The 50/50 Rule (How to Retain And Remember 90% of Everything You Learn)

Learning comes down to two things: repetition, and connecting new information to existing knowledge.

The ultimate aim of learning is to apply what you learn when it matters.

Information is easy to access when there are many strong pathways to that information.

That means you need to think about something often enough to build strong connections to it in your brain.

It makes retrieving/remembering easier.

Think about something often enough and its recall can become automatic.

Everything you learn is not necessarily lost, but sometimes it becomes harder to find if you don’t remember it enough or build better pathways to that information.

Proper encoding of knowledge in your brain can often require multiple uses of the information over a few days.

The 50/50 rule

The person who says he knows what he thinks but cannot express it usually does not know what he thinks. — Mortimer Adler

A better way to learn, process, retain and remember information is to learn half the time and share half the time.

Learn for 50% of the time and explain what you learn for 50% of the time.

Example, instead of completing a book, aim to read 50 percent and try recalling, sharing, or writing down the key ideas you have learned before proceeding.

You could even apply it to the chapters instead of the whole book.

The 50/50 learning method works really well if you aim to retain most of what are learning.

The mind is like a muscle.

The more it’s exercised, the better it gets and the stronger it becomes.

“Use it or lose it” very much applies to the mind.

For thousands of years, people have known that the best way to understand a concept is to explain it to someone else.

“While we teach, we learn,” said the Roman philosopher Seneca.

Your ideas will never be more effective than your ability to make others grasp them.

According to research, learners retain approximately 90% of what they learn when they explain/teach the concept to someone else, or use it immediately.

When you share, you remember better. It challenges your understanding and forces you to think. So, if nothing else, teach others for your own sake.

Don’t worry about whether you’ve hit “expert” status yet, or how big (or small) your audience is.

You don’t even need an audience to use this method.

Even if you have an audience of zero, you can start blogging about new ideas you come across.

You could start a podcast, create a video and share the knowledge you’re learning on YouTube.

You’ll reap the benefits in your own learning progress, whether you’re helping others (yet) or not.

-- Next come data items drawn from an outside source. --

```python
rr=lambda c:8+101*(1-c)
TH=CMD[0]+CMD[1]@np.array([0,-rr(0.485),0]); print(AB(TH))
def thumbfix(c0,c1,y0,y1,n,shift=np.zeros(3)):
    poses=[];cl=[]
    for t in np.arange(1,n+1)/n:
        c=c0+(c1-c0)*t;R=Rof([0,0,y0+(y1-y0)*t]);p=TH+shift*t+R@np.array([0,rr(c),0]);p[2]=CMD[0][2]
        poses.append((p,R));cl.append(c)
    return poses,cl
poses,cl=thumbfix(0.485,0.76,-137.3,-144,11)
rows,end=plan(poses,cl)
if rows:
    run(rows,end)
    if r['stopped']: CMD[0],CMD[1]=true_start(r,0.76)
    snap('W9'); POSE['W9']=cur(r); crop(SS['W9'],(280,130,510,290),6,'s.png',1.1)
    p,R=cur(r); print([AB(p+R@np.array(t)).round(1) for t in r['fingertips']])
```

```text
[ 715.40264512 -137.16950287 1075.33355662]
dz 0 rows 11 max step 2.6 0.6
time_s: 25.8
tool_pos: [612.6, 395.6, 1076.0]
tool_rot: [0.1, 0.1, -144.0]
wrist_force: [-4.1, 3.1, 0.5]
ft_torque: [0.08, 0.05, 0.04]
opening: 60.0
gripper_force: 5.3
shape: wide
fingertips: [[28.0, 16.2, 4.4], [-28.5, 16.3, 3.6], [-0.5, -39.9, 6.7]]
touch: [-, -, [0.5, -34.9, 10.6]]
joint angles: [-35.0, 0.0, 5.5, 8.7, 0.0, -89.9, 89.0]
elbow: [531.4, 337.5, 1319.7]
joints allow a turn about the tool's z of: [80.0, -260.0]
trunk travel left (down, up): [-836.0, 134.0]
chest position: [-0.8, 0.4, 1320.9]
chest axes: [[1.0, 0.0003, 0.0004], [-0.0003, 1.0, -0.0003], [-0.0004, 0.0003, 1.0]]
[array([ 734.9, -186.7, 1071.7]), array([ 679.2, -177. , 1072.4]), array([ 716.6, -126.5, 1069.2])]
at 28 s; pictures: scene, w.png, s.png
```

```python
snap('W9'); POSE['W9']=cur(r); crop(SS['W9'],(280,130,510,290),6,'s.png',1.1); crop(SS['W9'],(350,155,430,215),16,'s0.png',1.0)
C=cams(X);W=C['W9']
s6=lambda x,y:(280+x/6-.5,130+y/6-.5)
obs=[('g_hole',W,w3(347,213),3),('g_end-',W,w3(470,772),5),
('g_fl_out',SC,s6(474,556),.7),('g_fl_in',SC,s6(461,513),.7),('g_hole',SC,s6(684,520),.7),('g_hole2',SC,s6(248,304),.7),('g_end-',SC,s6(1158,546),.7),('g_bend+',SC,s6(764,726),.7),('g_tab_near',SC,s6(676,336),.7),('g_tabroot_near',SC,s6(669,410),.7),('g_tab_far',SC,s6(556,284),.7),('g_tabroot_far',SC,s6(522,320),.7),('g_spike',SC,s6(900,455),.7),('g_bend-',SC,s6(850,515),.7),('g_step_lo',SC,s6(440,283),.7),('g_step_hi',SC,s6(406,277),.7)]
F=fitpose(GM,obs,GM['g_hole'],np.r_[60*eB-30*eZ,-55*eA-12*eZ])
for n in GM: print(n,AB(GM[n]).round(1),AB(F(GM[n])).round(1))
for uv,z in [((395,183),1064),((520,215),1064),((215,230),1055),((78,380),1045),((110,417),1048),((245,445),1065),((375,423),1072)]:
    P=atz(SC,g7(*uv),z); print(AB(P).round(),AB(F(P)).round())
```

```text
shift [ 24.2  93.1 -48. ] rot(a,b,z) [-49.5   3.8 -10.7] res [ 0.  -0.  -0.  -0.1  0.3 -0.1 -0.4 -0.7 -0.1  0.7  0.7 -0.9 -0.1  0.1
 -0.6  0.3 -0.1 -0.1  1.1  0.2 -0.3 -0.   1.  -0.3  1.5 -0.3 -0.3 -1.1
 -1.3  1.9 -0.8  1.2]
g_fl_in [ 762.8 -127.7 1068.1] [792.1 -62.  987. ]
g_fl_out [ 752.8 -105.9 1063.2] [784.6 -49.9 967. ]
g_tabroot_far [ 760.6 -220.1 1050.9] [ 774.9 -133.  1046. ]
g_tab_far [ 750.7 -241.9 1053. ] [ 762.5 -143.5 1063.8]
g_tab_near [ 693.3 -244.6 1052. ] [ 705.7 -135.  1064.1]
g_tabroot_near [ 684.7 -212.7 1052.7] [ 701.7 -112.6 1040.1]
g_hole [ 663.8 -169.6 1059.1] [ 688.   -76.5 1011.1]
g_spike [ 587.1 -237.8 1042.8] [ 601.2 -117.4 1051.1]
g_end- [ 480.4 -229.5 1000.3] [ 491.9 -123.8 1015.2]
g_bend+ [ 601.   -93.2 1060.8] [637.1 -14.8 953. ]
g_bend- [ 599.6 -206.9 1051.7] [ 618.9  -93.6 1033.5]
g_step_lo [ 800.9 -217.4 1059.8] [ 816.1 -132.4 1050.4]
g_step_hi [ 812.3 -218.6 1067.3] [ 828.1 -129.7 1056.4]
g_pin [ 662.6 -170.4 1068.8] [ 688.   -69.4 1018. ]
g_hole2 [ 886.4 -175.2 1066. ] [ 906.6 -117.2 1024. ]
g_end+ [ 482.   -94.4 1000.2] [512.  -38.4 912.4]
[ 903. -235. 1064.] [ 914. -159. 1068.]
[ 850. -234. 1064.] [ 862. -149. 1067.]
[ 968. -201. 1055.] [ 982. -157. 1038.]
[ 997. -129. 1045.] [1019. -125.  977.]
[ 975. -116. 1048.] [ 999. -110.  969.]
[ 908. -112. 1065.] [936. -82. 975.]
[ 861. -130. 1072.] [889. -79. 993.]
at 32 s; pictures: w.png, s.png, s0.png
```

Focus on what you are learning right now and how you can share those lessons in a way that will help others or yourself.

I use this method to write everyday.

And I share most of what I learn. This approach has a lot in common with the Feynman technique:

Learn by teaching someone else a topic in simple terms so you can quickly pinpoint the holes in your knowledge.

It’s a mental model coined by Nobel-prize winning physicist Richard Feynman.

Known as the “Great Explainer,” Feynman was revered for his ability to clearly illustrate dense topics like quantum physics for virtually anybody.

The Feynman Technique is laid out clearly in James Gleick’s biography, Genius: The Life and Science of Richard Feynman.

Force yourself to recall by writing your own summaries/bullet points

Writing down what you learn every now and then has proven to be a great way to cement new knowledge in your mind.

Every time you learn something new, read a chapter of your favourite book or listen to something life-changing, take a quick second to jot down what you remember.

An even better approach is to force yourself to jot something down when you are halfway through the content.

Psychologists call it the “testing effect”.

When you keep trying to remember a piece of information, you interrupt the forgetting process and help cement the memory of that information into your brain.

In his book, The Little Book of Talent: 52 Tips for Improving Your Skills, Daniel Coyle explains:

“Research shows that people who follow strategy B [read ten pages at once, then close the book and write a one page summary] remember 50 percent more material over the long term than people who follow strategy A [read ten pages four times in a row and try to memorize them]. This is because of one of deep practice’s most fundamental rules: Learning is reaching. Passively reading a book — a relatively effortless process, letting the words wash over you like a warm bath — doesn’t put you in the sweet spot. Less reaching equals less learning.”

On the other hand, closing the book and writing a summary forces you to figure out the key points (one set of reaches), process and organize those ideas so they make sense (more reaches), and write them on the page (still more reaches, along with repetition). The equation is always the same: More reaching equals more learning.

And for better results when you choose to write your own summaries, use the good old pen and notebook.

Researchers say using pen and paper creates a stronger cognitive link to the material than merely typing because typing happens far too quickly for retention to take place.

In one study, researchers asked university students to take notes while watching TED talks.

They found out later that students who had used laptops performed worse on conceptual questions, even though they had been able to write down more words than those who took notes by hand.

So if you’re trying to remember what you read or if your goal is to fully comprehend and remember what you are learning, you’ll be better off using a notebook and pen.

And you can always go back to the source content to read more or refresh your mind if you forget.

If you want to retain even the simplest concepts, it pays to explain it to your audience, share it with someone else, write it down, or start a discussion about it.

The ultimate test of your knowledge is your capacity to transfer it to another.

You can apply the 50/50 rule in all fields of learning.

Not only is this a wonderful recipe for learning but it’s also a different way of thinking that can help you understand ideas better.